Développer une plate-forme de calcul et de prélèvement automatique des cotisations sociales pour les indépendants.

Valeur

Supprimer entièrement le décalage temporel entre rentrée de chiffre d’affaires et prélèvements qui induit une défiance terrible entre l’entrepreneur en déficit d’activité et l’institution « aveugle » qui prélève malgré tout. Supprimer radicalement l’empilement d’actes administratifs du calendrier actuel : déclaration sociale des indépendants, échéancier et appel provisionnel de cotisation, échéancier et appel provisionnel révisés, remboursement de trop versé, demande de rééchelonnement des cotisations provisionnelles, demande de délais de paiement; ainsi que les relances, réclamations, courriers multiples qui peuvent en découler.

Fonctionnement

  1. L’indépendant s’inscrit sur un site dédié : apsi.gouv.fr (ou apsi.rsi.fr). Il fournit seulement son SIREN, son RIB personnel, le RIB de son entreprise et le cas échéant précise les organismes conventionnés de son choix.

  2. Chaque fois qu’il souhaite se verser un salaire, l’indépendant se connecte au site et déclare le montant net de son choix. Le système calcule automatiquement les cotisations sociales et lui demande de valider une proposition du type : Vous demandez une rémunération nette de 2 000 €, cette somme sera versée sur votre compte personnel xxx. Les cotisations sociales correspondant à cette rémunération sont de 1 957 €. Votre rémunération brute de 3 957 € sera prélevée sur le compte de l’entreprise xxx. Validez / Modifiez.

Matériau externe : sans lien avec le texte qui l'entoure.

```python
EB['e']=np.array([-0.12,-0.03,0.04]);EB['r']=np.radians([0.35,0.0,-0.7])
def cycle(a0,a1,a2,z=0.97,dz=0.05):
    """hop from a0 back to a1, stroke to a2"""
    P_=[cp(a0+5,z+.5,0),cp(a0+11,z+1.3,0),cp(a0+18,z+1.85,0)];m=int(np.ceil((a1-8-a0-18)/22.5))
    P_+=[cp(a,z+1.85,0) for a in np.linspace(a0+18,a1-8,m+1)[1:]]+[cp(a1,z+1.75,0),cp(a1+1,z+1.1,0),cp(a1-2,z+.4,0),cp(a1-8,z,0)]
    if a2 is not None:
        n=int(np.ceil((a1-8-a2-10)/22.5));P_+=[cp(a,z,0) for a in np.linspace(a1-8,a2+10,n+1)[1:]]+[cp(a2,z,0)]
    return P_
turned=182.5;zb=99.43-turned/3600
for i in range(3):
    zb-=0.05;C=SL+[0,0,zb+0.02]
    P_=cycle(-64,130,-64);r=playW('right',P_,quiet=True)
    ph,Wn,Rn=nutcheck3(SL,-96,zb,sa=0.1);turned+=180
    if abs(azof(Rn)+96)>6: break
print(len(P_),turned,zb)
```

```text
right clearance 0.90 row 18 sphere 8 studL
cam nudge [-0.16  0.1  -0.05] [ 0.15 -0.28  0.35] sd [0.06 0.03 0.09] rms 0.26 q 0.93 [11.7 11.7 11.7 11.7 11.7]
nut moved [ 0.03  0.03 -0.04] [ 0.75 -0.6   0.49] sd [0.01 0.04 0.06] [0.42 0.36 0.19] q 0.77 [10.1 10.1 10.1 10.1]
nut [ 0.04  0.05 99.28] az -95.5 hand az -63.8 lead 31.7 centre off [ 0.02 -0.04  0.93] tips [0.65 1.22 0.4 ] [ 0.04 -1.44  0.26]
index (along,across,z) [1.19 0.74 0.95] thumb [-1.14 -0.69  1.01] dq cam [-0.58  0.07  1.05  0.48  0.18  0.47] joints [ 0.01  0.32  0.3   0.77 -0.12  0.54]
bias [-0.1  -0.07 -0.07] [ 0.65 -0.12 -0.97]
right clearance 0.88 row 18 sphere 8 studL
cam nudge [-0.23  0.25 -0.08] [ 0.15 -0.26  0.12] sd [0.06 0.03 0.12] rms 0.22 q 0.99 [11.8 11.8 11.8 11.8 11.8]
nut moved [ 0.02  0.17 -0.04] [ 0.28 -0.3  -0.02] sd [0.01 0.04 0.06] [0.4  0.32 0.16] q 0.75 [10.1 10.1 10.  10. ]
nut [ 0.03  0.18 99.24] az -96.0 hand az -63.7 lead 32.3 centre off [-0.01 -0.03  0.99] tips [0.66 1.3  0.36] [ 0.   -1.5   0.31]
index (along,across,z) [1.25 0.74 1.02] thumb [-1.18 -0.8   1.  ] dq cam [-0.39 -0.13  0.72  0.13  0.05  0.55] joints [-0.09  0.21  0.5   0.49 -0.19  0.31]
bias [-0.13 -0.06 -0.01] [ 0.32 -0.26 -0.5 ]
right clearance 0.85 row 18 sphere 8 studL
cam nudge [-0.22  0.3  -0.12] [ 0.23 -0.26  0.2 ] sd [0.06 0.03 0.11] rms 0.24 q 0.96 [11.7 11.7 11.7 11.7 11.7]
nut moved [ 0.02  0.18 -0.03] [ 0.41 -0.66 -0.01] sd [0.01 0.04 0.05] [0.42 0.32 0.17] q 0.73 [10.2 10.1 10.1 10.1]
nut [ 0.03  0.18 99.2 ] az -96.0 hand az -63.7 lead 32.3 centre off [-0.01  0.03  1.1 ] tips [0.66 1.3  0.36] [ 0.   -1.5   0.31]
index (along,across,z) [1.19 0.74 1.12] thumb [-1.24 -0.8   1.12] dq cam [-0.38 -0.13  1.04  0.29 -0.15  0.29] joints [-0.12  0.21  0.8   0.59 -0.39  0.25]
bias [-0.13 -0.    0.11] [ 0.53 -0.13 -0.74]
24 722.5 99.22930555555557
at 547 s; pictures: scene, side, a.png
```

  3. Une fois la demande validée, la rémunération de l’indépendant, le prélèvement des cotisations sociales et leur affectation à la caisse RSI sont automatiques.

  4. Au fil de l’eau le système APSI met à disposition de l’indépendant un relevé des revenus versés et des cotisations prélevées. A la clôture des comptes il appartient à l’expert comptable de s’assurer que l’ensemble des éléments de rémunération (y compris dividendes) ont bien été déclarés.

  5. Le dispositif APSI devient l’interlocuteur unique de l’indépendant, par délégation du RSI, pour tout ce qui concerne ses revenus et cotisations sociales. Aucun courrier du RSI ou des URSSAF ne s’ajoute au dispositif APSI. Pour le RSI c’est une charge de moins au profit d’un dispositif simple et automatisé (même si une hot-line dédiée peut être prévue).

Le « consentement à l’impôt »

Le processus APSI crée un rapport simple à l’impôt, sans surprise car immédiat et définitif. Il établit un lien direct, transparent et volontaire, entre le bénéfice d’une rémunération et le paiement de cotisations sociales. Enfin, l’indépendant trouvera sur APSI toutes les informations sur les droits ouverts par ses cotisations : CPA, santé, retraite.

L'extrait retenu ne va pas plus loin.